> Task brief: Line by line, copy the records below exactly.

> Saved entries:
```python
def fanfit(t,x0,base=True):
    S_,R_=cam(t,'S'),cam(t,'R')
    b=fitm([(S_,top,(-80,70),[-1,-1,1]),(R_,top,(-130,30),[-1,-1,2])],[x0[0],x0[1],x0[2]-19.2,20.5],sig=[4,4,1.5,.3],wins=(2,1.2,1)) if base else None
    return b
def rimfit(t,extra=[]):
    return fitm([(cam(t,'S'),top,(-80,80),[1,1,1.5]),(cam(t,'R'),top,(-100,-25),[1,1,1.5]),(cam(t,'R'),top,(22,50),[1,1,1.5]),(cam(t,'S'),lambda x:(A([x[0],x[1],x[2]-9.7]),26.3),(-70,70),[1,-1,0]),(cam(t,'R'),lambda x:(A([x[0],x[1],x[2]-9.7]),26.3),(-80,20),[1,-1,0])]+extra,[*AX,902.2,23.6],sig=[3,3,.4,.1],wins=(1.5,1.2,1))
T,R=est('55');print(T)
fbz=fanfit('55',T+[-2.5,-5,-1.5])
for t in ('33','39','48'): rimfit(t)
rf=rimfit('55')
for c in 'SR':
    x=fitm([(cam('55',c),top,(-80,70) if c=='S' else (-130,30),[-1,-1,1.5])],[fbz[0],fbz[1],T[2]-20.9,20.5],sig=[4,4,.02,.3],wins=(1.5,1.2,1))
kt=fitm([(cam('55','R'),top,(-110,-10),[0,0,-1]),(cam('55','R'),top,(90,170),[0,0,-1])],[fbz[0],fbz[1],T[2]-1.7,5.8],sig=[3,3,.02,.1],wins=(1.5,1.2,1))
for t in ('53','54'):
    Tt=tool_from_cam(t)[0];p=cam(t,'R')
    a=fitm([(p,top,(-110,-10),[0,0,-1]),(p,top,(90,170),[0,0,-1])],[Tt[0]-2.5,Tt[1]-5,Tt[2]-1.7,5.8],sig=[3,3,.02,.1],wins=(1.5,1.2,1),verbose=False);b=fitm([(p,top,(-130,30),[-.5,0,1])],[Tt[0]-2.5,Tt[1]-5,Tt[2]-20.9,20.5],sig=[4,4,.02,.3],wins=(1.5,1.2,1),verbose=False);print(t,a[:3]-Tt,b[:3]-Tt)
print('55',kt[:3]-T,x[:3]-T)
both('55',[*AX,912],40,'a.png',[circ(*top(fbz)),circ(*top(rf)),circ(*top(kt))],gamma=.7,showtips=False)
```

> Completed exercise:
```python
def fanfit(t,x0,base=True):
    S_,R_=cam(t,'S'),cam(t,'R')
    b=fitm([(S_,top,(-80,70),[-1,-1,1]),(R_,top,(-130,30),[-1,-1,2])],[x0[0],x0[1],x0[2]-19.2,20.5],sig=[4,4,1.5,.3],wins=(2,1.2,1)) if base else None
    return b
def rimfit(t,extra=[]):
    return fitm([(cam(t,'S'),top,(-80,80),[1,1,1.5]),(cam(t,'R'),top,(-100,-25),[1,1,1.5]),(cam(t,'R'),top,(22,50),[1,1,1.5]),(cam(t,'S'),lambda x:(A([x[0],x[1],x[2]-9.7]),26.3),(-70,70),[1,-1,0]),(cam(t,'R'),lambda x:(A([x[0],x[1],x[2]-9.7]),26.3),(-80,20),[1,-1,0])]+extra,[*AX,902.2,23.6],sig=[3,3,.4,.1],wins=(1.5,1.2,1))
T,R=est('55');print(T)
fbz=fanfit('55',T+[-2.5,-5,-1.5])
for t in ('33','39','48'): rimfit(t)
rf=rimfit('55')
for c in 'SR':
    x=fitm([(cam('55',c),top,(-80,70) if c=='S' else (-130,30),[-1,-1,1.5])],[fbz[0],fbz[1],T[2]-20.9,20.5],sig=[4,4,.02,.3],wins=(1.5,1.2,1))
kt=fitm([(cam('55','R'),top,(-110,-10),[0,0,-1]),(cam('55','R'),top,(90,170),[0,0,-1])],[fbz[0],fbz[1],T[2]-1.7,5.8],sig=[3,3,.02,.1],wins=(1.5,1.2,1))
for t in ('53','54'):
    Tt=tool_from_cam(t)[0];p=cam(t,'R')
    a=fitm([(p,top,(-110,-10),[0,0,-1]),(p,top,(90,170),[0,0,-1])],[Tt[0]-2.5,Tt[1]-5,Tt[2]-1.7,5.8],sig=[3,3,.02,.1],wins=(1.5,1.2,1),verbose=False);b=fitm([(p,top,(-130,30),[-.5,0,1])],[Tt[0]-2.5,Tt[1]-5,Tt[2]-20.9,20.5],sig=[4,4,.02,.3],wins=(1.5,1.2,1),verbose=False);print(t,a[:3]-Tt,b[:3]-Tt)
print('55',kt[:3]-T,x[:3]-T)
both('55',[*AX,912],40,'a.png',[circ(*top(fbz)),circ(*top(rf)),circ(*top(kt))],gamma=.7,showtips=False)
```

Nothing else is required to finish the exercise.